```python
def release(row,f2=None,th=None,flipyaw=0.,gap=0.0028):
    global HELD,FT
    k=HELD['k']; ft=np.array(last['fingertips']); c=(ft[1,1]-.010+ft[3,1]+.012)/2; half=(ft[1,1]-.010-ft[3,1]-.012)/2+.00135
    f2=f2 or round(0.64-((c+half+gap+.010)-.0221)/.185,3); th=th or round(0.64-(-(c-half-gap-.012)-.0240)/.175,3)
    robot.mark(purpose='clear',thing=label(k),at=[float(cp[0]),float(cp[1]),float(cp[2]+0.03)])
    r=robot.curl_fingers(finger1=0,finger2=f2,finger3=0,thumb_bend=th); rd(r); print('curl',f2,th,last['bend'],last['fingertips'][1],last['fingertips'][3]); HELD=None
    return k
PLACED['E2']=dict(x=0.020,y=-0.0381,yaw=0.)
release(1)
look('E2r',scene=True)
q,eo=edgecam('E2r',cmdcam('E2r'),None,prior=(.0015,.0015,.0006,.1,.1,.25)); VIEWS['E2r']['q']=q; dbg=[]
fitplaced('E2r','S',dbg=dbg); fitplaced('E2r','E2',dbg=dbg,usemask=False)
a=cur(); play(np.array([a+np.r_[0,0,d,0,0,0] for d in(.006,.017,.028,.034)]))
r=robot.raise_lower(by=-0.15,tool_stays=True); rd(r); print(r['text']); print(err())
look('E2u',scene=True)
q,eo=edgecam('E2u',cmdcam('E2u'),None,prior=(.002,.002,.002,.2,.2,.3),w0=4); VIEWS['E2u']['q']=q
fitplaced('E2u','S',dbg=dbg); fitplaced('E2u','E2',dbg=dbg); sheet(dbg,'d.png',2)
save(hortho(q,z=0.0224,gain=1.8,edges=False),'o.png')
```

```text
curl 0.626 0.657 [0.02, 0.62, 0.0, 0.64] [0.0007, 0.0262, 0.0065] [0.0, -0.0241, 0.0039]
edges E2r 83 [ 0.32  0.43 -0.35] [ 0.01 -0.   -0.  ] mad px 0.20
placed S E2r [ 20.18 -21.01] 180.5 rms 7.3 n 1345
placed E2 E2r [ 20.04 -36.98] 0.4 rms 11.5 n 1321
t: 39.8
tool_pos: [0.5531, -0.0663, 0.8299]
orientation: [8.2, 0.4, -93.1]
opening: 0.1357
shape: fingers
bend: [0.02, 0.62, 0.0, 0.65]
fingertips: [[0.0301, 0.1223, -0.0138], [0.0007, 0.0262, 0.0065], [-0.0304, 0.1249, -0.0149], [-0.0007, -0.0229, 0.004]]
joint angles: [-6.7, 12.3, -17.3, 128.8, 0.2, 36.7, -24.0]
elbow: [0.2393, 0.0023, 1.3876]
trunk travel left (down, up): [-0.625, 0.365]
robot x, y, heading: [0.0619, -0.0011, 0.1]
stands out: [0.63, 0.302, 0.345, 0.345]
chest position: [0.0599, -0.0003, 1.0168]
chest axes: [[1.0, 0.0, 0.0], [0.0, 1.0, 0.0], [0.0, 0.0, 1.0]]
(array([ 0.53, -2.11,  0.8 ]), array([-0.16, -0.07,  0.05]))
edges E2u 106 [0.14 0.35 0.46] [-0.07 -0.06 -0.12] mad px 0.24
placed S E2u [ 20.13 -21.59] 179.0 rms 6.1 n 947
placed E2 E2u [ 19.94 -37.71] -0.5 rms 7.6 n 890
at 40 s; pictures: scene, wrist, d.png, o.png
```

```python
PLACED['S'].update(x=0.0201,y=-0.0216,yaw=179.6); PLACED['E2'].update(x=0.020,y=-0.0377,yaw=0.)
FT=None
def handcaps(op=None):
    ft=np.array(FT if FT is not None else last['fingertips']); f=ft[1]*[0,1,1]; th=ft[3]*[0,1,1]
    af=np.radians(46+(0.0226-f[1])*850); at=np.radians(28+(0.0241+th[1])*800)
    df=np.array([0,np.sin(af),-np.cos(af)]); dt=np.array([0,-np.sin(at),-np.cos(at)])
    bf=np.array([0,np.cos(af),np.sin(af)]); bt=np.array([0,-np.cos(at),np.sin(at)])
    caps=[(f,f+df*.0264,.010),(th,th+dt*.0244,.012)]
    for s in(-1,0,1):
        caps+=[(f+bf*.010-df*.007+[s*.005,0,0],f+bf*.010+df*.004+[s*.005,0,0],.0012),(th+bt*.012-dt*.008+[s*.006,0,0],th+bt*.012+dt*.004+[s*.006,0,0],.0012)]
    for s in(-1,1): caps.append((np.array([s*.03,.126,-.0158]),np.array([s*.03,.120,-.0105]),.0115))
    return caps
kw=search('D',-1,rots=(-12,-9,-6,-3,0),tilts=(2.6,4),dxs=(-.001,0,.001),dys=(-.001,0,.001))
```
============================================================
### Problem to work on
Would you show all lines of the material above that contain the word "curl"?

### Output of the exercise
    r=robot.curl_fingers(finger1=0,finger2=f2,finger3=0,thumb_bend=th); rd(r); print('curl',f2,th,last['bend'],last['fingertips'][1],last['fingertips'][3]); HELD=None
curl 0.626 0.657 [0.02, 0.62, 0.0, 0.64] [0.0007, 0.0262, 0.0065] [0.0, -0.0241, 0.0039]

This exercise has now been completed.